Forced to lock the Blenheim Design studio doors, due to Covid-19 , I’ve been revisiting my original passion for the hospitality design and wondering when will restaurant designers be needed again.
For two weeks before my decision to hand studio keys to our landlord, I was bombarded about Covid updates from clients, suppliers and friends. All of our projects were frozen and we went from long work days to nothing.
Without any unprecedented experience of my living memory, I spent long weekend wondering what would be the best course of action. Moment of deadly calm came over me and I moved the whole studio back to where I originally started Blenheim Design - family home.
I spent ten days working well into the night sifting through our extensive material library and project documents, labelling boxes, dismantling furniture and taking awards and pictures off the walls. My colleagues helped with the move and we parted at the car park with a strange mixture of grief and uncertainty forcing ourselves to act positive and upbeat about the future. As I was loading the car with the sample lamps, loaned to us for the clients approval, news came on the radio announcing wide spread lock down.
It dawned on me that this was going to be my last time at the office. I stood on the first floor looking through the window at an empty street below with tightness in my chest. Street lights were on, Brighton Pavilion was illuminated and once busy roads and pavements were ghostly quiet. I switched all the lights and put the keys through the landlords door.
I had spent 12 years building studio, starting with one domestic project which lead to a restaurant project and slowly developed to an award winning hospitality design studio. It was all word of mouth, no marketing, no brand managers, just recommendations. In my previous position I was heading the design team with posh hospitality clients. I was used to specifying plush armchairs, leather flooring, Picasso miniatures but I was working 60 hour week for 8 years and I was burned out.

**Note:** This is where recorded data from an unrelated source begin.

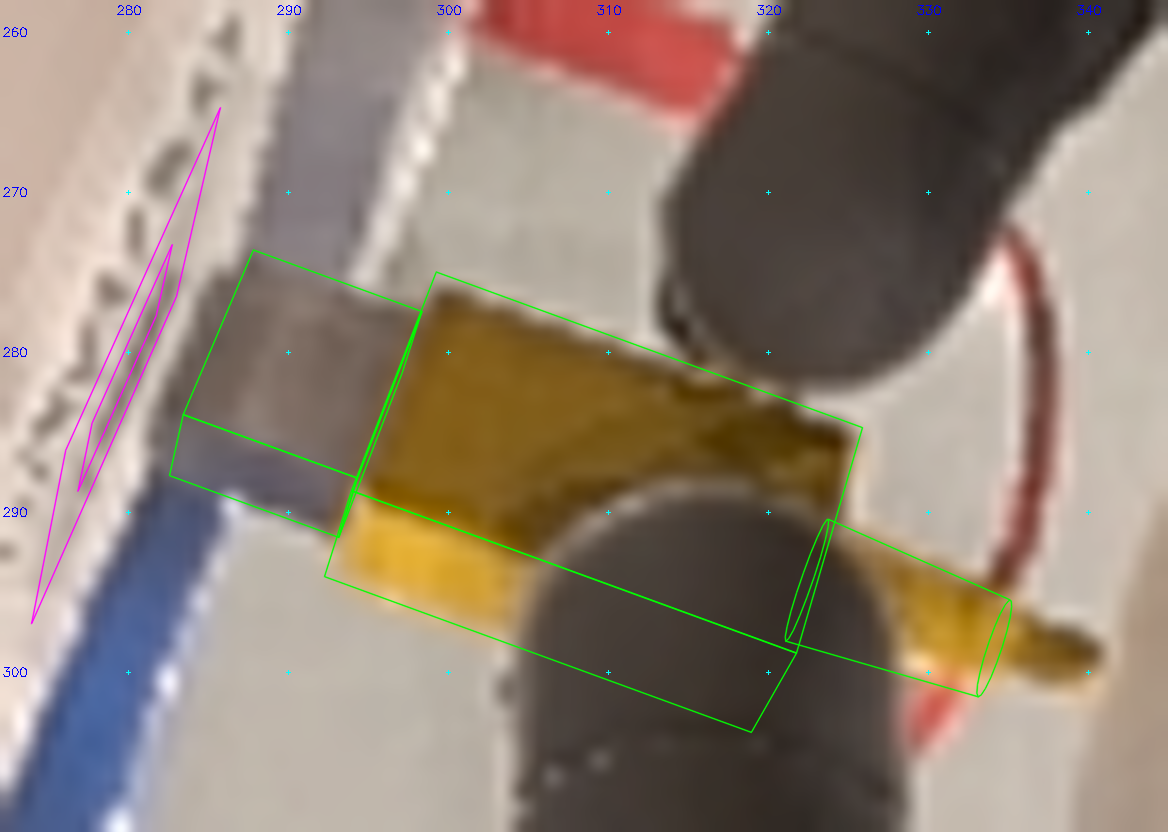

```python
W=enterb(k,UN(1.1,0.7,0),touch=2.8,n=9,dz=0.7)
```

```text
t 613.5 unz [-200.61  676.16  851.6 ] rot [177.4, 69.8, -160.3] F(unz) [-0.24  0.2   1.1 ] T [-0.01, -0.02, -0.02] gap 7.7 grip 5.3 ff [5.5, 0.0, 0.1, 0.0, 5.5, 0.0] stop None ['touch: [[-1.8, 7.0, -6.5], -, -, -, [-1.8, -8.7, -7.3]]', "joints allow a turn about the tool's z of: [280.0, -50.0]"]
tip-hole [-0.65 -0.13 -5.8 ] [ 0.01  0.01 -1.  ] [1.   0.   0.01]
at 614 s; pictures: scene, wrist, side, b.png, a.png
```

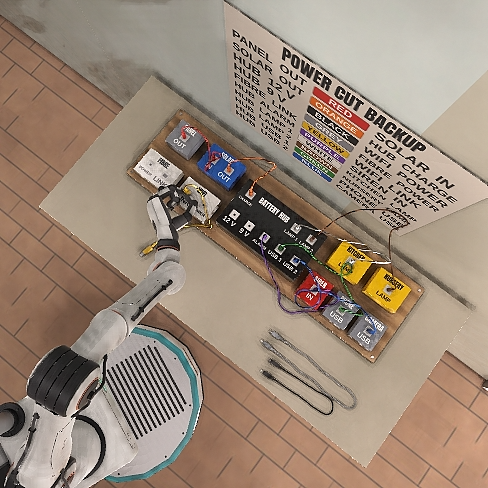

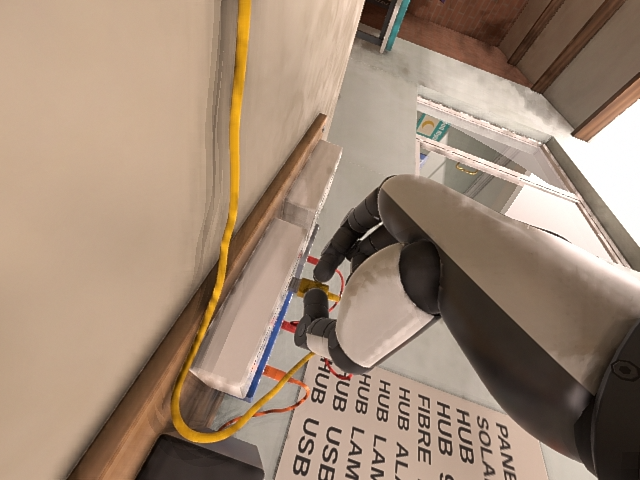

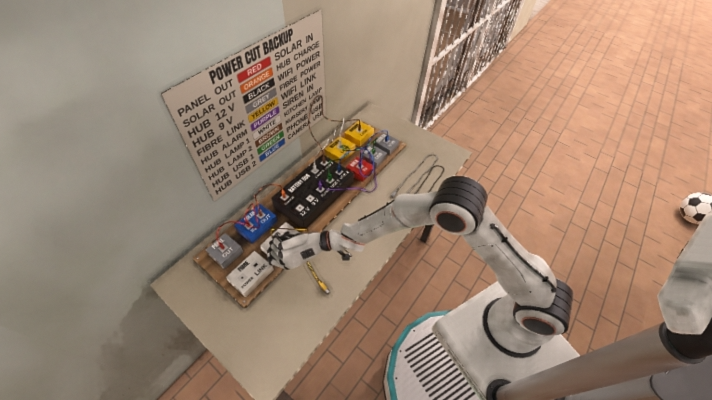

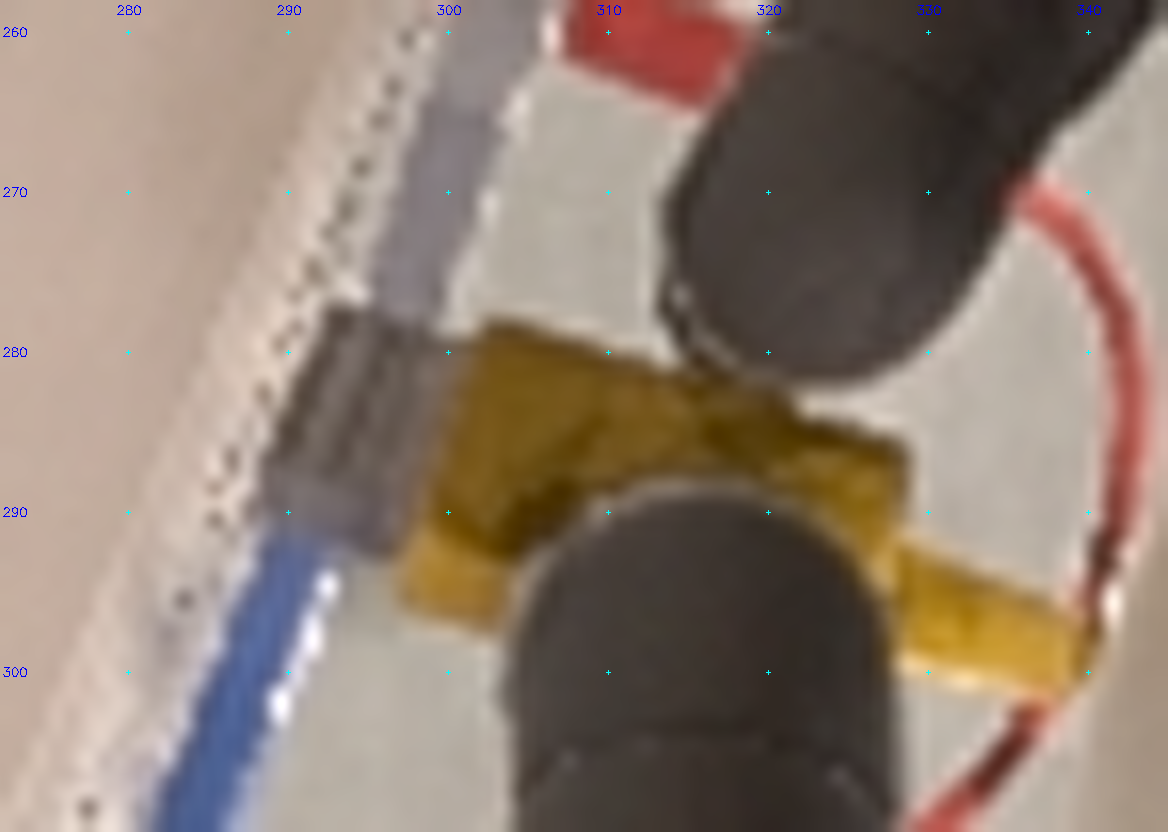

I wanted to create a design agency that would take as much pride in creating a small noodle restaurant as design a 5 star hotel. I employed my knowledge acquired throughout the years using painters, trimmers, shopfitters, illustrators for our clients.
I worked day and night and enjoyed every minute of it. Moving from my front room to an office was an idea I dreamed about and dreaded at the same time. Having to increase the costs of our service to reflect new expensive rendering programs, industry education, larger material library and increased skill cost was scary. At first two of our clients went to competitor’s studio but came back and we still work together.
In spite of having 9 Design Awards and 12 nominations, being a guest speaker and grand juror for hospitality awards, I found myself sitting on the floor surrounded with removal boxes trying to get the printer hooked up to a laptop and wondering how did it all come to this. I chose proactive road and sorted all materials in our large working basement. Reference books and current files have replaced neat feature shelving, whilst servers and plotters are happily humming in the spare bedroom. We are ready for work again.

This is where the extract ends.